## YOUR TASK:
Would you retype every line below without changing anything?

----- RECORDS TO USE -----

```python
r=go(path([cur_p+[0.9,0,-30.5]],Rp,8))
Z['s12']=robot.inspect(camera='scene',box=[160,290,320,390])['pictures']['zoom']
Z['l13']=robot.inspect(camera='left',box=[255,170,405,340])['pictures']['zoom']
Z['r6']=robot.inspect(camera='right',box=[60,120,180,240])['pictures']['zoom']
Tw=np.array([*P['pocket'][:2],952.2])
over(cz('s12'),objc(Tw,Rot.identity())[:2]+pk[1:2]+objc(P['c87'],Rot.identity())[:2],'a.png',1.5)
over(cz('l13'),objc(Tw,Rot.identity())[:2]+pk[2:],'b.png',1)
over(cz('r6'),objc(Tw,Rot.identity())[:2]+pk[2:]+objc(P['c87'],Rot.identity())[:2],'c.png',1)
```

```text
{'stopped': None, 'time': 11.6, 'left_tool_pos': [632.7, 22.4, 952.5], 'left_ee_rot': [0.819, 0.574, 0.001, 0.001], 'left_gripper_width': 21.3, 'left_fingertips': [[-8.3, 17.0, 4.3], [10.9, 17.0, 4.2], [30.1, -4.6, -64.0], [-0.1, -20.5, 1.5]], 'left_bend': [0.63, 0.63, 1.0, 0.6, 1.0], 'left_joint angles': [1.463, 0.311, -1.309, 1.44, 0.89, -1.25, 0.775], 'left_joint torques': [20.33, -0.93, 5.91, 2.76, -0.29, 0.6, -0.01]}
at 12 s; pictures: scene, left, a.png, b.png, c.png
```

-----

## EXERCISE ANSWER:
```python
r=go(path([cur_p+[0.9,0,-30.5]],Rp,8))
Z['s12']=robot.inspect(camera='scene',box=[160,290,320,390])['pictures']['zoom']
Z['l13']=robot.inspect(camera='left',box=[255,170,405,340])['pictures']['zoom']
Z['r6']=robot.inspect(camera='right',box=[60,120,180,240])['pictures']['zoom']
Tw=np.array([*P['pocket'][:2],952.2])
over(cz('s12'),objc(Tw,Rot.identity())[:2]+pk[1:2]+objc(P['c87'],Rot.identity())[:2],'a.png',1.5)
over(cz('l13'),objc(Tw,Rot.identity())[:2]+pk[2:],'b.png',1)
over(cz('r6'),objc(Tw,Rot.identity())[:2]+pk[2:]+objc(P['c87'],Rot.identity())[:2],'c.png',1)
```

```text
{'stopped': None, 'time': 11.6, 'left_tool_pos': [632.7, 22.4, 952.5], 'left_ee_rot': [0.819, 0.574, 0.001, 0.001], 'left_gripper_width': 21.3, 'left_fingertips': [[-8.3, 17.0, 4.3], [10.9, 17.0, 4.2], [30.1, -4.6, -64.0], [-0.1, -20.5, 1.5]], 'left_bend': [0.63, 0.63, 1.0, 0.6, 1.0], 'left_joint angles': [1.463, 0.311, -1.309, 1.44, 0.89, -1.25, 0.775], 'left_joint torques': [20.33, -0.93, 5.91, 2.76, -0.29, 0.6, -0.01]}
at 12 s; pictures: scene, left, a.png, b.png, c.png
```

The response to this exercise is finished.